KİRA İŞİNE DENETİM ŞART
Geçen hafta Antalya’da konut kiralarındaki astronomik artışları gündeme getirmiştim. Ancak bu konuda hala atılmış ciddi bir adım da yok ses sedada yok. Kim kime dumduma misali. İş çığırından çıkıyor. Antalya kent merkezinde tek konutu olan emekli ya da iş sahibi veya memur olanlar, evlerini Rus ve Ukraynalılara eşyalı ya da eşyasız yüksek fiyattan kiralıyor.
Piyasayı yükselten bu zat-ı muhteremlerin kendileri de kenar mahallelere taşınıyor. Çoğu da yazlık evlerine gidiyor. Hatta kiracısını çıkartıp sokağa atanlara bile rastlanıyor.
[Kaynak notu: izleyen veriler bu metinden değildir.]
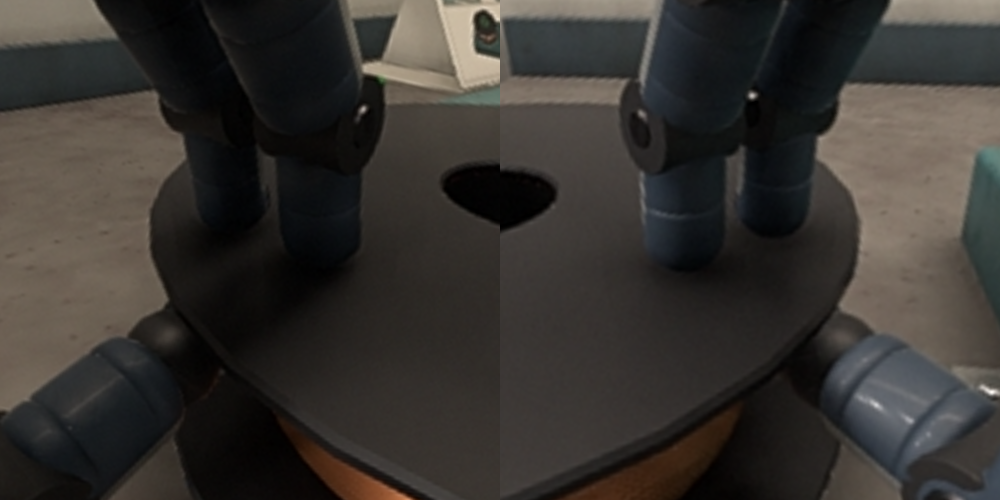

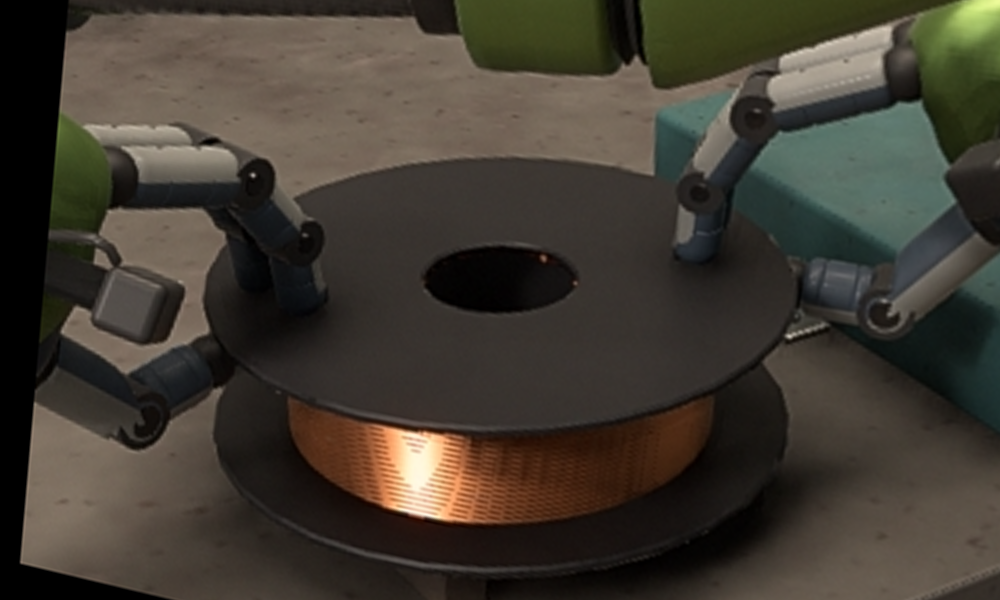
Antalya’da geçen ay 6 bin 364 konut satışı olurken bunun bin 434 yabancı uyruklulara yapılmış. Bu gidişle kendi memleketimizde yabancı olacağız gibime geliyor.
Yahu bu işin bir denetimi yok mu? Antalya Gelir İdaresi Başkanlığı ne iş yapar? Emlak sektörü tam bir vergi kaçırma aracı oldu. Ama denetim hak getire. Nedeni ise birçok kişi kirayı elden almaya başladı! Bu iş biran önce zapt-u rapt altına alınmalı. Yoksa sosyal patlama tehlikesi baş gösterebilir. Benden uyarması.
HEP AYNI MANZARA
Antalya Döşemealatı’nda şu temizlik ve çöp meselesi bir türlü halledilemedi. Hangi mahalle ve sokağa gitseniz ya çöp yığını ya da konteynerler yan yatmış çöpler sağa sola savrulmuş halde. Dün sosyal medyada bir fotoğraf yer aldı. Döşemealtı Yeniköy Mahallesi 93 sokakta bulunan çöplerin temizlenmediğini gösteren bir görüntü. Rezil ötesi bir görüntü. Döşemealtılıların tek beklentisi çöplerin zamanında toplanması ve böyle görüntüler yaşanmaması.
BUNLAR BIKTIRDI
Ramazan ayı nedeniyle adeta dilenci istilasına uğrayan Antalya’da zabıtalar oturmaya devam ediyor. Profesyonel duygu sömürücüleri ise her köşe başında mesailerini sürdürüyor. Denetimsizliğin had safhaya ulaştığı şehir merkezinde yine bildik manzaralar yaşanıyor. Çöp konteynerlerinin kenarına oturan birisi sözde çöpe atılan ekmekleri alıp yiyor!
Bize de bu sahtekârlığı yetirmeye çalışıyorlar. Oysa ki ekmeği poşetle getirip orada çıkısını açıp senaryoyu uygulamaya koyuyor bu profesyonel duygu sömürücüleri. Çoğumuz kanıyor. Ancak bu çirkinlik denetimsizlik kaynaklanıyor. Genelde Muratpaşa Belediyesi sınırlarında yaşanıyor bu görüntüler. Zabıta görmezden geliyor, olanda duygusal insanlara oluyor.